Podcast Note: Greening Serverless
TLDR; Importance of Web assembly for efficient serverless

As always, let’s start with where we are and who we are listening today.
Environment Variables Podcast
They are the official podcast of Green Software Foundation1, which is a non-profit organization focused on reducing carbon emissions of web technologies. With their sentences:
We are a non-profit 501(c)(3) registered in the United States and are part of the Linux Foundation.
And I just remembered I took a course from Linux Foundation about green software. I didn’t share any of the notes from there! Shit.
Chris Adams
He is a climate focused technologist from Berlin as written in his LinkedIn page3. He also has different foundation from Holland. Let’s cite their words from podcast:
So my name is Chris Adams. I am the executive director of the Green Web Foundation, which is a Dutch nonprofit focused on reaching a fossil free internet by 2030. I'm also one of the policy chairs of the Green Software Foundation policy working groups. And I'm also one of the maintainers of a library called CO2.js, which as you imagine is the library to help you work out the carbon footprint of various digital services.
Kate Goldenring
Senior software engineer4 from the USA. She is the guest speaker for today.
Me
I am just a podcast addict :)
Podcast Notes
In this episode5, Kate mentioned Bytecode Alliance6 about building WebAssembly7 specifications.

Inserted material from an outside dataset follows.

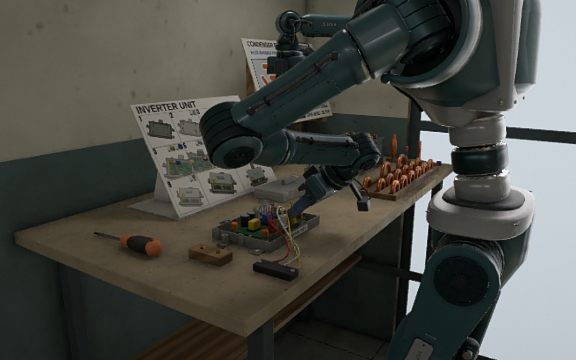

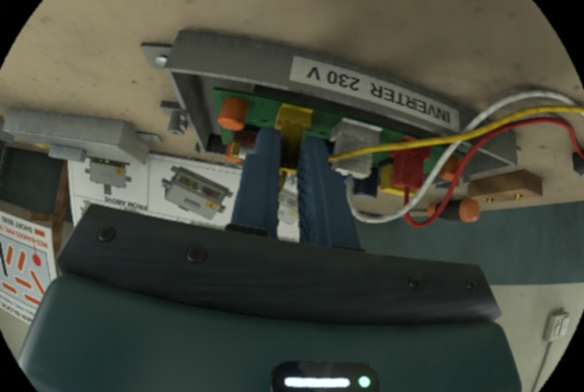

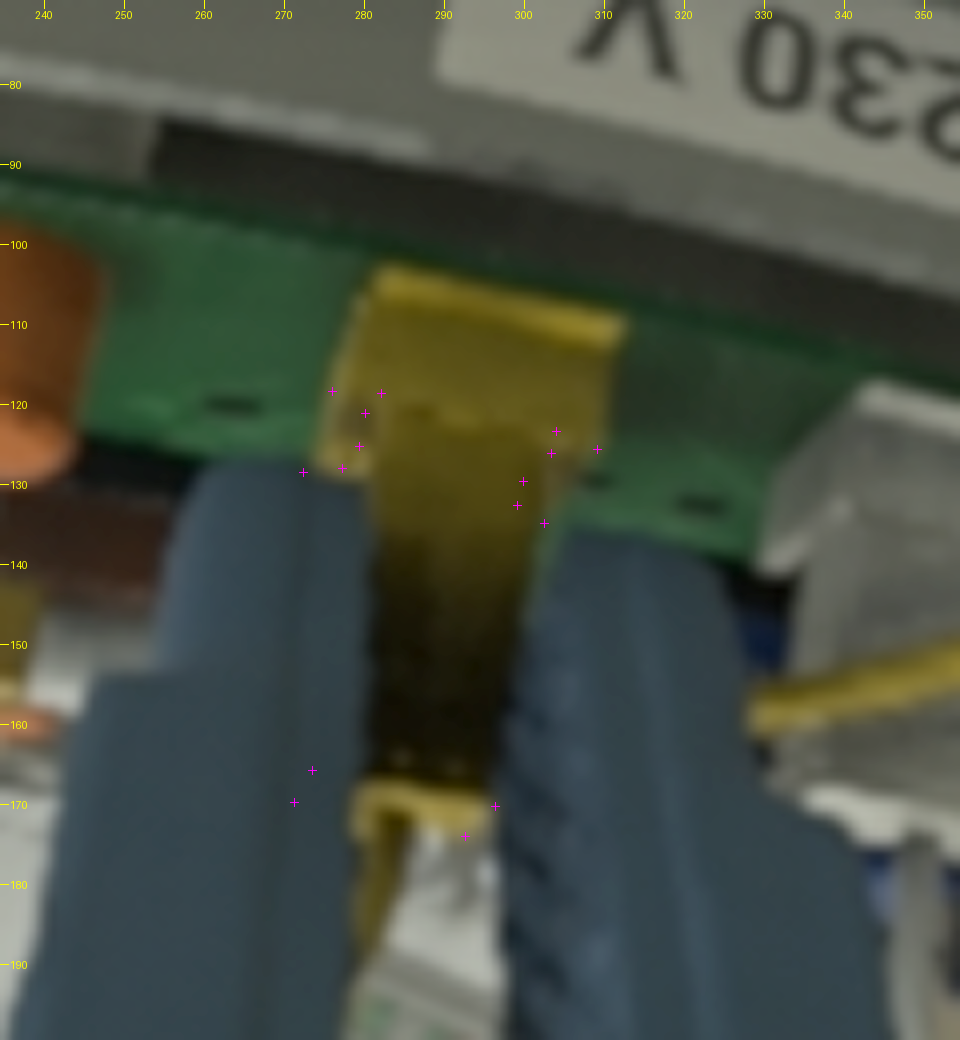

Let’s hear what she said:
And I'm still in the open source world contributing to our open source tooling there. And we actually work with the Bytecode Alliance, which is an alliance, as it sounds, of companies such as Microsoft, Amazon, Adobe, Fermyon were involved. And it's all about building out WebAssembly specifications so it can do more in more places.
She also attended a CNCF (Cloud Native Computing Foundation)8 YouTube channel to demonstrate more technically how we can achieve greener serverless via web assembly.
She also mentioned Marc Brooker blog post named “Surprising Scalability of Multitenancy9”
I want to call out that I similarly had an epiphany when I discovered this concept and I actually found it within Mark Brooker's blog. He's a distinguished engineer at AWS and one of the original authors of AWS Lambda. And in this blog, he talks about how the cost of a system does not always equal the value you get out of the system. And in a cloud context, the cost of running an application on a piece of hardware is the amount of compute resources you need available for it. And so as you mentioned at the start, oftentimes we provision for the peak. So the traffic to an application is rarely constant. And when you're choosing how many resources to provision, you have to make sure there's enough of those resources of CPU and memory to handle a burst of requests. And so this means that we pay for the short term peak traffic that an application may get. However, when we think about the value we get out of a system, that's the long term average traffic. And you can think about this and even see this in payment models for serverless platforms, where you may be paying for average requests per month. And so the problem with this, when you're paying for the peak but you're receiving the average is that we have this gap and that can cause low resource utilization. And so we ideally want to close this gap and a way to do that is with multitenancy
Sysdig did a report10 in 2023, and by referencing to that report we can say 69% of CPU is unused in containerized cloud, which suppose to be better than monolith architecture. We are still using 1 third of the total capacity. She suggests we can flip the numbers and use 70%.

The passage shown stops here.